Monday Tip-Off: Rattling The Cages in The Neighborhood

We’re at midcourt, and the ball is about to go up…it’s Monday Tip-Off! Start your week here at the NLSC with a feature that’s dedicated to opinions, commentary, and other fun stuff related to NBA Live, NBA 2K, and other basketball video games. This week, I’m tipping things off with some thoughts on The Cages – formerly branded as the Under Armour Cages – within The Neighborhood of NBA 2K’s MyCAREER.

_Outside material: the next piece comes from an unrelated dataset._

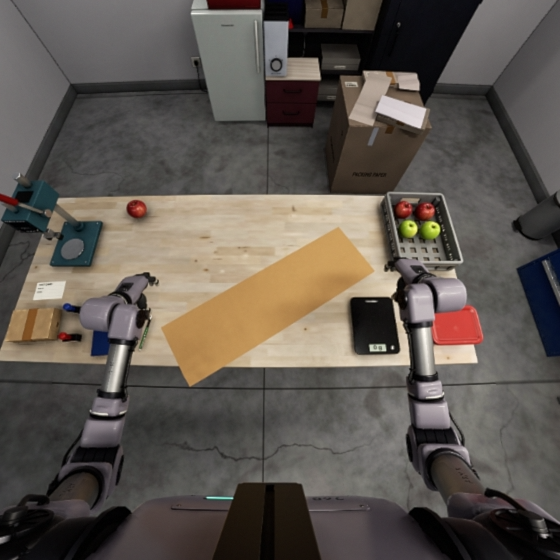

I get the impression that The Cages in The Neighborhood are a love-them-or-hate-them aspect of MyCAREER in NBA 2K. Introduced in NBA 2K19, they provide an alternative to the streetball experience of The Playground. It’s not quite Slamball, but it’s a similar concept, being a rougher style of basketball involving trampolines. I have mixed feelings about The Cages, but as with any mode you’re not that interested in, it’s easy enough to simply ignore them and play something else. Not everything is going to appeal to everyone, after all.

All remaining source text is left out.